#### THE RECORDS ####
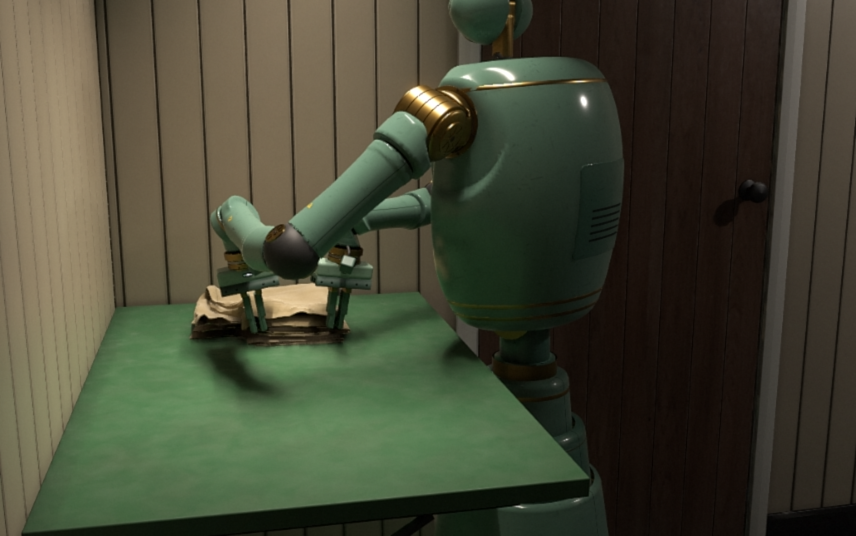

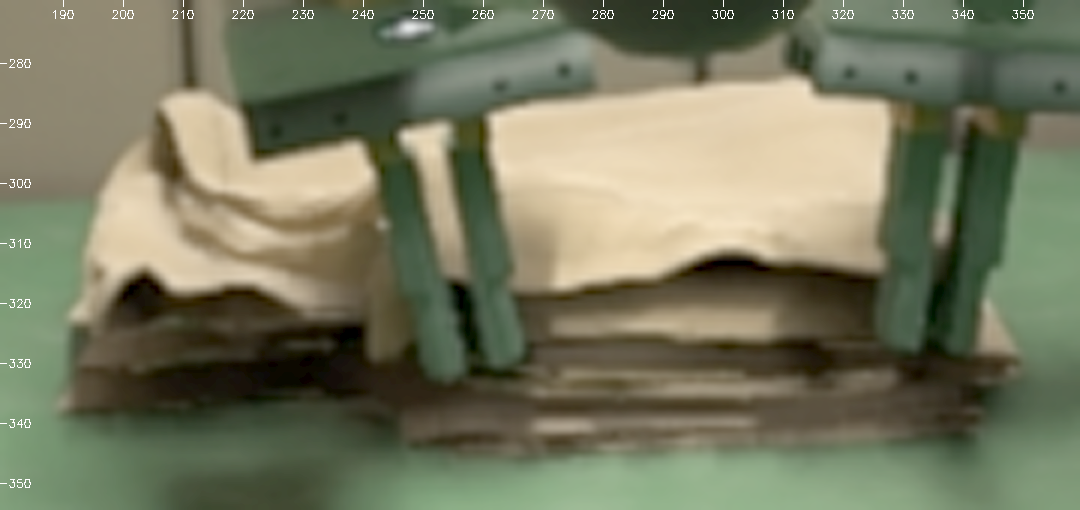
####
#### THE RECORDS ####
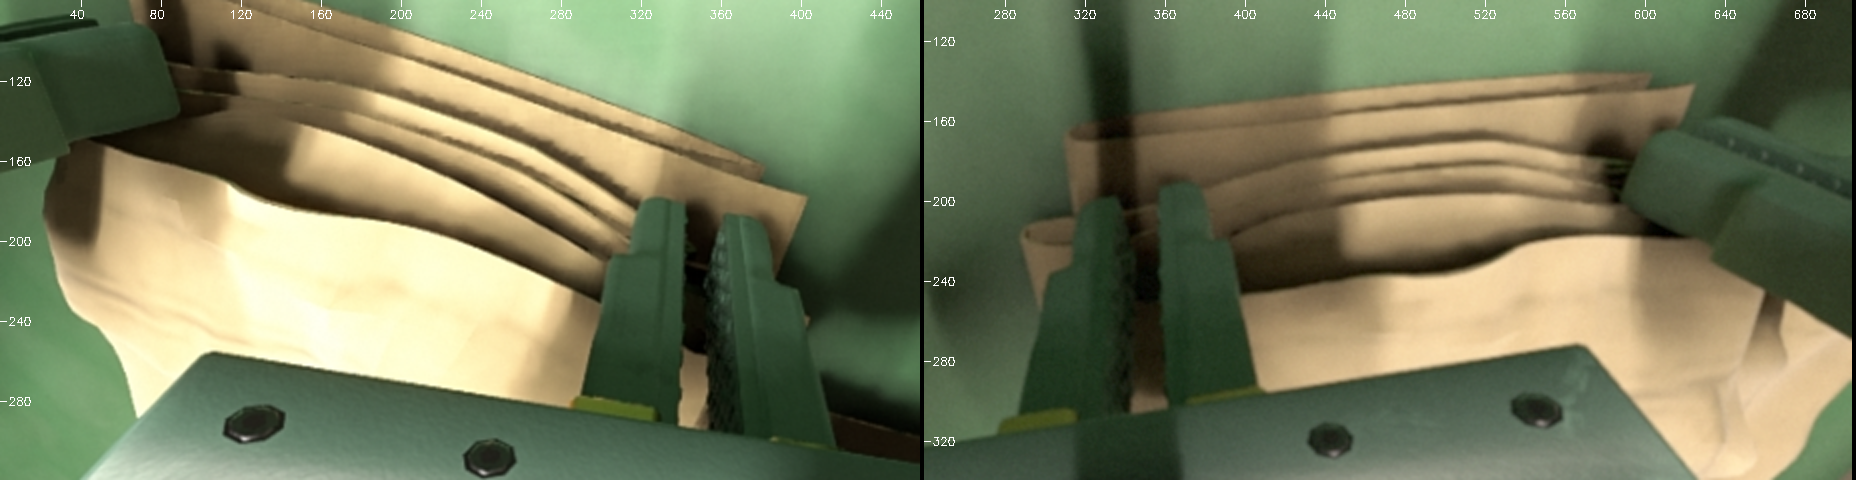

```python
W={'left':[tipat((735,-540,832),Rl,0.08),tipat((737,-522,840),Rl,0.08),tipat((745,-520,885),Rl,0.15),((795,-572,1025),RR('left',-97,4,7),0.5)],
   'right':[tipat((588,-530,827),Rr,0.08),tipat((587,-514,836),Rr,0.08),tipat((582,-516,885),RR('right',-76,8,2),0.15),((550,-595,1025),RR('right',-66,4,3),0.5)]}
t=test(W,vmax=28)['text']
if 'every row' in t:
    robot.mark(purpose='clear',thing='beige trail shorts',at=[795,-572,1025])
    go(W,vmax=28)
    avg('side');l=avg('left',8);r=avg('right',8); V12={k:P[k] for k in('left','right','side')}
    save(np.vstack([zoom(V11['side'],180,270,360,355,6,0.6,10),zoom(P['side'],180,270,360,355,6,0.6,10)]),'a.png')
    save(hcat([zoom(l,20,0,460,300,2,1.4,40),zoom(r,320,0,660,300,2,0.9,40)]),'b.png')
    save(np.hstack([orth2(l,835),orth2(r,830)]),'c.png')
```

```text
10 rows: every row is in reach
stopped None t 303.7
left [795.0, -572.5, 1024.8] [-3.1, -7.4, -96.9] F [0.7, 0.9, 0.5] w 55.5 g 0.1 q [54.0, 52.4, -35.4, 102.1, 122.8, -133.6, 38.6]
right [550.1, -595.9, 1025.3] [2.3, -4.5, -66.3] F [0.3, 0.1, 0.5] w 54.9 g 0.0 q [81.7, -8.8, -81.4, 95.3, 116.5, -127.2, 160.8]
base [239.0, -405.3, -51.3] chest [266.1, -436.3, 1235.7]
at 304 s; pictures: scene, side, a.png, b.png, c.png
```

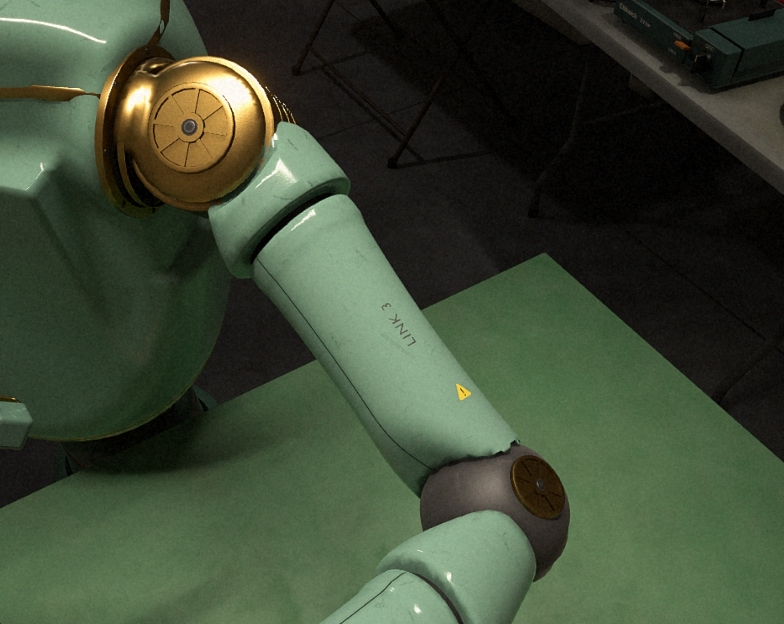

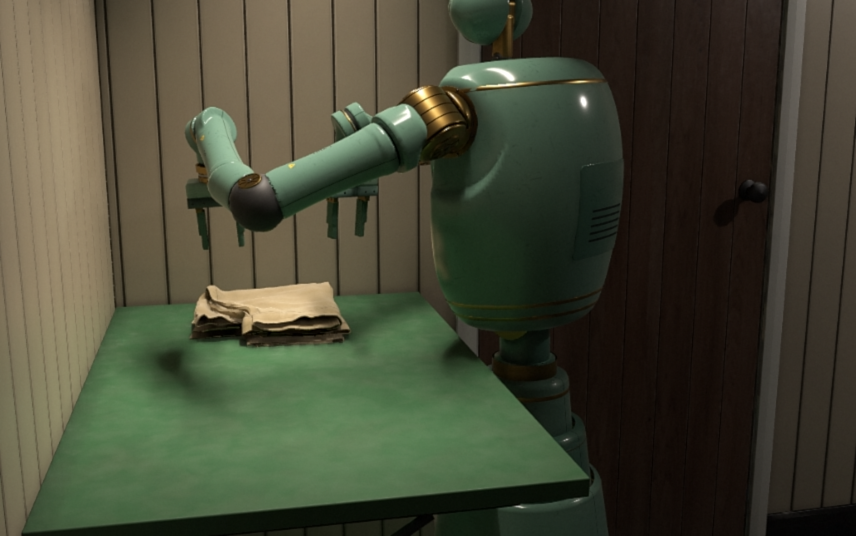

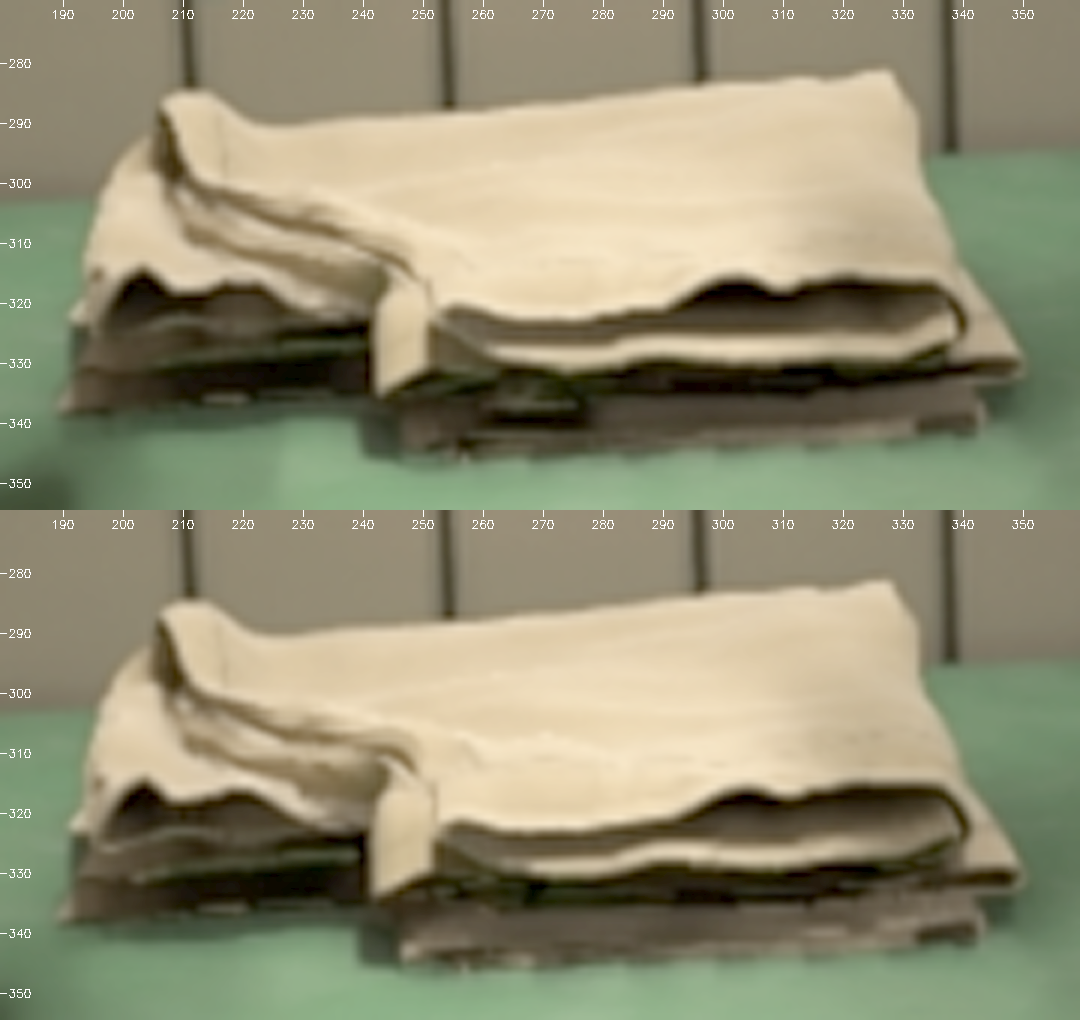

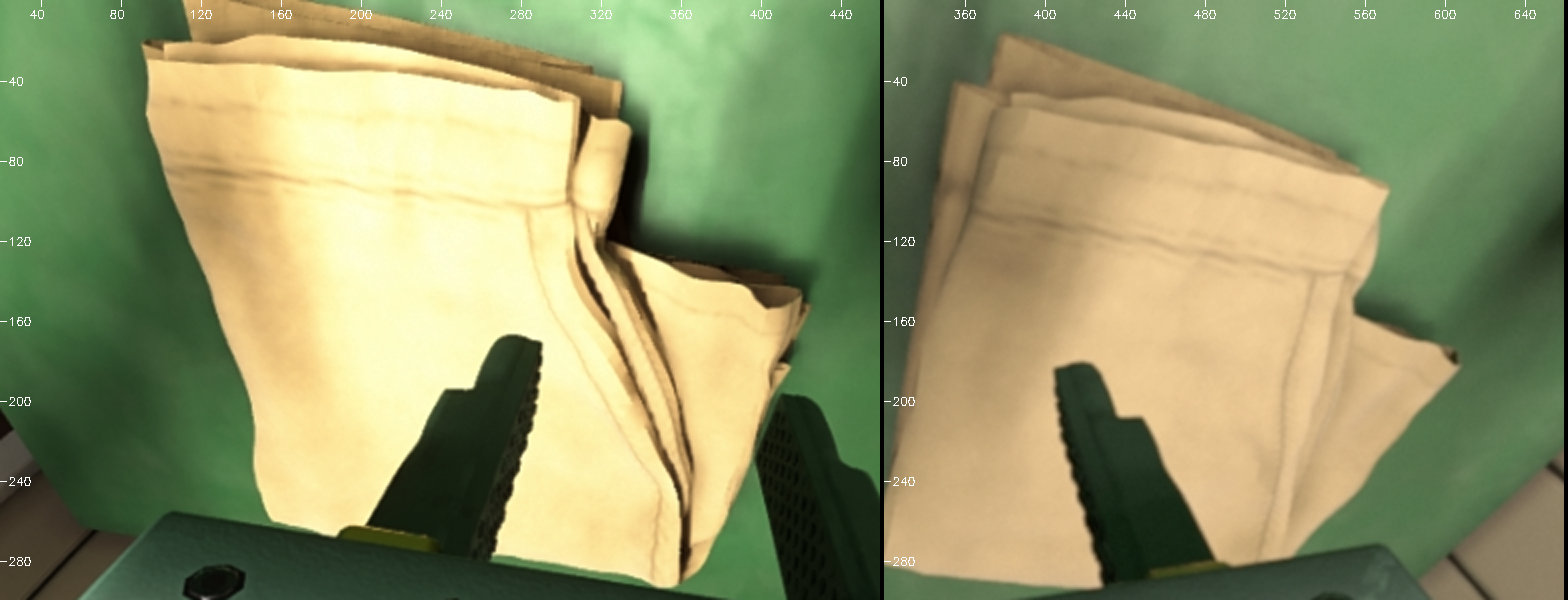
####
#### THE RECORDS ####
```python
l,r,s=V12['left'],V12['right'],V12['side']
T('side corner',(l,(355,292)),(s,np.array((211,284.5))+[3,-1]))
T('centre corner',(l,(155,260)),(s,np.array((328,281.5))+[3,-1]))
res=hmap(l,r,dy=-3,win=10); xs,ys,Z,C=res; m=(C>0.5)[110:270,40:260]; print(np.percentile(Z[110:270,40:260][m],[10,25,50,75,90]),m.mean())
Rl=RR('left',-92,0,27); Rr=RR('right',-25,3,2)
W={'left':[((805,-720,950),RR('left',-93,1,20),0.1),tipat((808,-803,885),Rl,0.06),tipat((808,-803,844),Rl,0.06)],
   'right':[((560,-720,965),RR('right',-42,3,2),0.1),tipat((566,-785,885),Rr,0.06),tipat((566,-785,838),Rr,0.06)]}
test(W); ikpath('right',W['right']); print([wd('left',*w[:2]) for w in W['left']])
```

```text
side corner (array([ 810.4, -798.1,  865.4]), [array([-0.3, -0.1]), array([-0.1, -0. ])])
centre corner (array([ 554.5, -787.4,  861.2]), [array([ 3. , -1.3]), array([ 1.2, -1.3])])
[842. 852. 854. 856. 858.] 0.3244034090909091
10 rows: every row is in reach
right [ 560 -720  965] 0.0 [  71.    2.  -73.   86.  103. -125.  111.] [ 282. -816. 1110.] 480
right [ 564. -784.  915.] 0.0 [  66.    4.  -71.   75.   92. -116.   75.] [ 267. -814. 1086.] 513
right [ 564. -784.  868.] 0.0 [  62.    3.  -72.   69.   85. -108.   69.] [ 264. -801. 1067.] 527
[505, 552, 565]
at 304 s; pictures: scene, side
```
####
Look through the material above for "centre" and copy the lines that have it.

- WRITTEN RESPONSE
T('centre corner',(l,(155,260)),(s,np.array((328,281.5))+[3,-1]))
centre corner (array([ 554.5, -787.4,  861.2]), [array([ 3. , -1.3]), array([ 1.2, -1.3])])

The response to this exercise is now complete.